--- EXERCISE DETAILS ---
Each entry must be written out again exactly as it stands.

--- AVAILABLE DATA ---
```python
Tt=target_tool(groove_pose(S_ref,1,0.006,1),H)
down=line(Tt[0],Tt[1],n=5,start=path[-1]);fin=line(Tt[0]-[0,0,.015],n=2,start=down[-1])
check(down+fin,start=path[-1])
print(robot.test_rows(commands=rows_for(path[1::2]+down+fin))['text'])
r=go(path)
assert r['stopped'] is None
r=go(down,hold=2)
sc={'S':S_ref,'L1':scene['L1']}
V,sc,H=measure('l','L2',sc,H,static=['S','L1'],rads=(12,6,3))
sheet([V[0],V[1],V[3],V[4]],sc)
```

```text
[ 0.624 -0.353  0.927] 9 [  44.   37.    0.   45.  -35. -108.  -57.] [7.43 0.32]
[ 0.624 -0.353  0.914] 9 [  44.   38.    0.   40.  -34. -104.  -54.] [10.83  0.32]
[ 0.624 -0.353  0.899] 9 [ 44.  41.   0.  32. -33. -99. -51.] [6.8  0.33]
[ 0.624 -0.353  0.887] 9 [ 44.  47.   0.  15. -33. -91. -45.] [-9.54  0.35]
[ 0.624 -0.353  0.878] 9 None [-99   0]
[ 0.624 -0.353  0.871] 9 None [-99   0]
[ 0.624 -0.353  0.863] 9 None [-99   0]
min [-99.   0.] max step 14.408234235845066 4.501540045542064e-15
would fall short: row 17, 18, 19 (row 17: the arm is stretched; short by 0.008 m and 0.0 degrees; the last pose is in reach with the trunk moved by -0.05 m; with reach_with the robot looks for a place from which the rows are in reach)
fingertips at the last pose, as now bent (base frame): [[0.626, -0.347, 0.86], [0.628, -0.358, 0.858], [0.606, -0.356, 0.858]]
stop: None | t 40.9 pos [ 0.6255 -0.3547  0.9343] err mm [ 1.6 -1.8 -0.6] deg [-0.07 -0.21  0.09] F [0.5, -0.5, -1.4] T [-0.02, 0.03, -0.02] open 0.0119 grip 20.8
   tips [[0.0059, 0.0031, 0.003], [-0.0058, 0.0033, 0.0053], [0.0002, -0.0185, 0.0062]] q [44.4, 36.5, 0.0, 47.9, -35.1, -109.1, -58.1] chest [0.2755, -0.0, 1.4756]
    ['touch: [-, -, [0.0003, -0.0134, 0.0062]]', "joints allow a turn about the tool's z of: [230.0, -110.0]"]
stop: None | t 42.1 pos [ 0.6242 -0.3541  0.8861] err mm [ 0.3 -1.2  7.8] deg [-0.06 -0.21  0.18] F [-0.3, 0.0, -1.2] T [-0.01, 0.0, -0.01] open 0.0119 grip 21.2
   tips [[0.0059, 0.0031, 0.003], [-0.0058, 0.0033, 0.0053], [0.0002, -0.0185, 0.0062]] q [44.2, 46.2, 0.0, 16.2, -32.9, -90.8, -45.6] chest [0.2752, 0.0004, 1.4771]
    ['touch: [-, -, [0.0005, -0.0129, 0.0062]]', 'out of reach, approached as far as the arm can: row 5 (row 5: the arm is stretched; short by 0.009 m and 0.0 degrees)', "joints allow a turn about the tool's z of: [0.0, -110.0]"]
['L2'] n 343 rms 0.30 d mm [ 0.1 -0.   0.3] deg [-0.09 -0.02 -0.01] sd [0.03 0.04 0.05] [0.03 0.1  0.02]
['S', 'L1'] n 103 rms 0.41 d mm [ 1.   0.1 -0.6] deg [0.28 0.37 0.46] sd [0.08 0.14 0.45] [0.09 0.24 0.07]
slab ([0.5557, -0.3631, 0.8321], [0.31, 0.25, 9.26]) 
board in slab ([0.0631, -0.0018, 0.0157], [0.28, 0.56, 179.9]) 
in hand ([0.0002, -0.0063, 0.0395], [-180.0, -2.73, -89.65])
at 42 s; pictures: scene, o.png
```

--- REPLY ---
```python
Tt=target_tool(groove_pose(S_ref,1,0.006,1),H)
down=line(Tt[0],Tt[1],n=5,start=path[-1]);fin=line(Tt[0]-[0,0,.015],n=2,start=down[-1])
check(down+fin,start=path[-1])
print(robot.test_rows(commands=rows_for(path[1::2]+down+fin))['text'])
r=go(path)
assert r['stopped'] is None
r=go(down,hold=2)
sc={'S':S_ref,'L1':scene['L1']}
V,sc,H=measure('l','L2',sc,H,static=['S','L1'],rads=(12,6,3))
sheet([V[0],V[1],V[3],V[4]],sc)
```

```text
[ 0.624 -0.353  0.927] 9 [  44.   37.    0.   45.  -35. -108.  -57.] [7.43 0.32]
[ 0.624 -0.353  0.914] 9 [  44.   38.    0.   40.  -34. -104.  -54.] [10.83  0.32]
[ 0.624 -0.353  0.899] 9 [ 44.  41.   0.  32. -33. -99. -51.] [6.8  0.33]
[ 0.624 -0.353  0.887] 9 [ 44.  47.   0.  15. -33. -91. -45.] [-9.54  0.35]
[ 0.624 -0.353  0.878] 9 None [-99   0]
[ 0.624 -0.353  0.871] 9 None [-99   0]
[ 0.624 -0.353  0.863] 9 None [-99   0]
min [-99.   0.] max step 14.408234235845066 4.501540045542064e-15
would fall short: row 17, 18, 19 (row 17: the arm is stretched; short by 0.008 m and 0.0 degrees; the last pose is in reach with the trunk moved by -0.05 m; with reach_with the robot looks for a place from which the rows are in reach)
fingertips at the last pose, as now bent (base frame): [[0.626, -0.347, 0.86], [0.628, -0.358, 0.858], [0.606, -0.356, 0.858]]
stop: None | t 40.9 pos [ 0.6255 -0.3547  0.9343] err mm [ 1.6 -1.8 -0.6] deg [-0.07 -0.21  0.09] F [0.5, -0.5, -1.4] T [-0.02, 0.03, -0.02] open 0.0119 grip 20.8
   tips [[0.0059, 0.0031, 0.003], [-0.0058, 0.0033, 0.0053], [0.0002, -0.0185, 0.0062]] q [44.4, 36.5, 0.0, 47.9, -35.1, -109.1, -58.1] chest [0.2755, -0.0, 1.4756]
    ['touch: [-, -, [0.0003, -0.0134, 0.0062]]', "joints allow a turn about the tool's z of: [230.0, -110.0]"]
stop: None | t 42.1 pos [ 0.6242 -0.3541  0.8861] err mm [ 0.3 -1.2  7.8] deg [-0.06 -0.21  0.18] F [-0.3, 0.0, -1.2] T [-0.01, 0.0, -0.01] open 0.0119 grip 21.2
   tips [[0.0059, 0.0031, 0.003], [-0.0058, 0.0033, 0.0053], [0.0002, -0.0185, 0.0062]] q [44.2, 46.2, 0.0, 16.2, -32.9, -90.8, -45.6] chest [0.2752, 0.0004, 1.4771]
    ['touch: [-, -, [0.0005, -0.0129, 0.0062]]', 'out of reach, approached as far as the arm can: row 5 (row 5: the arm is stretched; short by 0.009 m and 0.0 degrees)', "joints allow a turn about the tool's z of: [0.0, -110.0]"]
['L2'] n 343 rms 0.30 d mm [ 0.1 -0.   0.3] deg [-0.09 -0.02 -0.01] sd [0.03 0.04 0.05] [0.03 0.1  0.02]
['S', 'L1'] n 103 rms 0.41 d mm [ 1.   0.1 -0.6] deg [0.28 0.37 0.46] sd [0.08 0.14 0.45] [0.09 0.24 0.07]
slab ([0.5557, -0.3631, 0.8321], [0.31, 0.25, 9.26]) 
board in slab ([0.0631, -0.0018, 0.0157], [0.28, 0.56, 179.9]) 
in hand ([0.0002, -0.0063, 0.0395], [-180.0, -2.73, -89.65])
at 42 s; pictures: scene, o.png
```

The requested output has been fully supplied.